Cyber Security Lessons and Resources for All Industries

Oct. 16, 2013
President Obama made U.S. infrastructure cyber security a national priority earlier this year, and attendees at the Invensys Software Conference had multiple opportunities to learn about how industry is and should be addressing the topic. Sessions at the conference provide details on: the new realities of industrial cyber threats; what companies in every industry should be doing today about vulnerabilities; cyber security consulting services; and security built into Invensys’ products.

Douglas Clifton, global director of the critical infrastructure and security practice for Invensys, says, “Cyber security is like life insurance. You don’t have to buy it, but if you need it, your family is very glad to have it. You don’t appreciate it unless something catastrophic happens.”

Clifton said that Invensys has been consulting with its customers on the issues of cyber security since 2001, and now has more than 20 customer-facing cyber security specialists in North America. Clifton came to Invensys in 2006 to form the Invensys cyber security team after having run the cyber security consulting business of Nortel Networks. He’s seen how both threats and attitudes have changed over the years, and he appreciates that consciousness is being raised.

In addressing these changing industry attitudes, Invensys sees a clear purpose for its cyber security consulting services. “A lot of people in industry use traditional IT methodologies to protect control systems. While IT security sort of lines up, it’s not an exact fit,” said Clifton. “We’re different from an IT consulting organization because we understand industrial needs.

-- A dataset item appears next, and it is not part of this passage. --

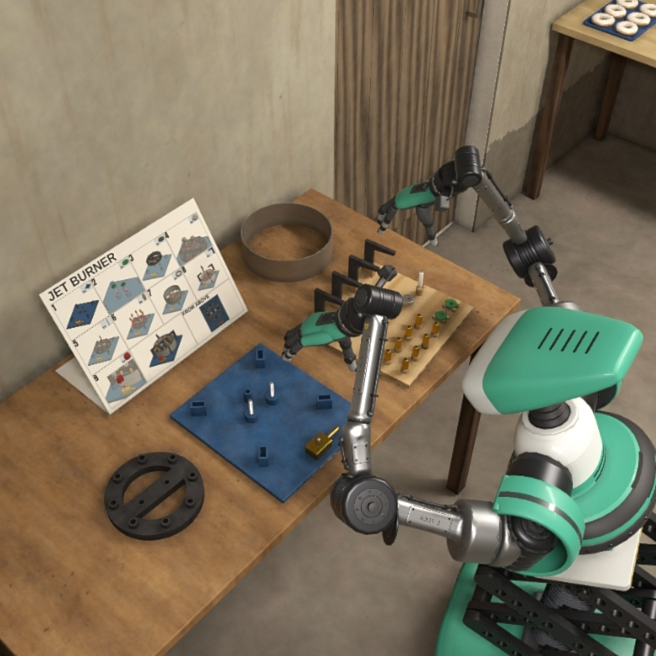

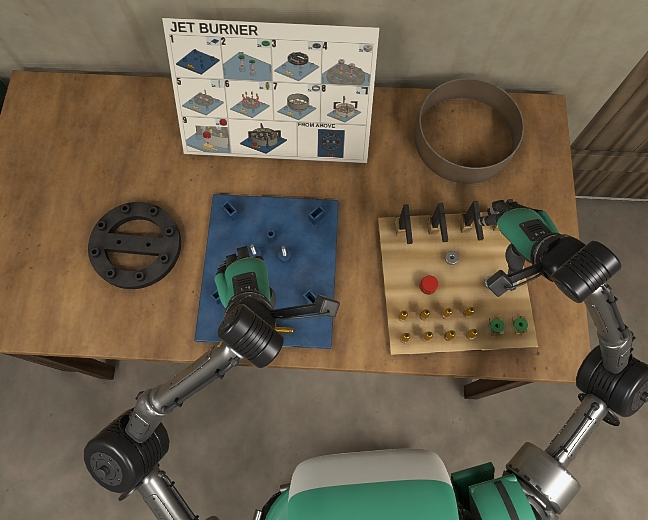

We can fill in the gap between operational technology and information technology.”

There’s also a gap between “what the machine builder puts in and what end users need,” Clifton says. “We help [both groups] identify those gaps and figure out how to fill them.”

Clifton added that a “large percentage of our time has been devoted to clients with regulatory requirements, such as the power industry and their efforts to be compliant with the NERC [National Energy Regulatory Commission] standards. But over the last 18 months or so, customers in non-regulated industries have become very interested finding out what they can do to keep away from vulnerabilities.”

To address growing industry interest in cyber security, Invensys has recently introduced formal cyber security assessment services to help customers understand the risks that might impact the safety and reliability of their operations. Performed on site, the control system assessment provides a baseline of the user’s current security position, and it can be used as the starting point to develop a strategy. The service includes the following elements:

 Site and system assessment. The results of the assessment are provided in a conclusive report highlighting critical assets, vulnerabilities and risks.

Compliance assessment. Invensys addresses compliance status by reviewing operations and processes against required corporate compliance standards.

Establishing a security baseline. This allows customers to gauge progress against current status and operating models for security.

On the issue of compliance, Michael Martinez, a former ISO auditor and current Invensys cyber security consultant, hosted a session at the conference where he walked attendees through the compliance aspects of cyber security.

“It used to be, if you had USB ports on plant floor systems, the best practice to secure them was to epoxy them. Now there are methods through software to disable them,” Clifton said. Best-practices compliance issues addressed in Martinez’s session also include protecting against vulnerabilities presented through the use of Web services and SQL databases.

Other conference sessions on cyber security include: “Cyber Security in the New World,” which describes how Invensys’ own R&D efforts incorporate security at all levels, and “General session 05–GISCP Certification,” which is a new certification to help control people understand the language of cyber security.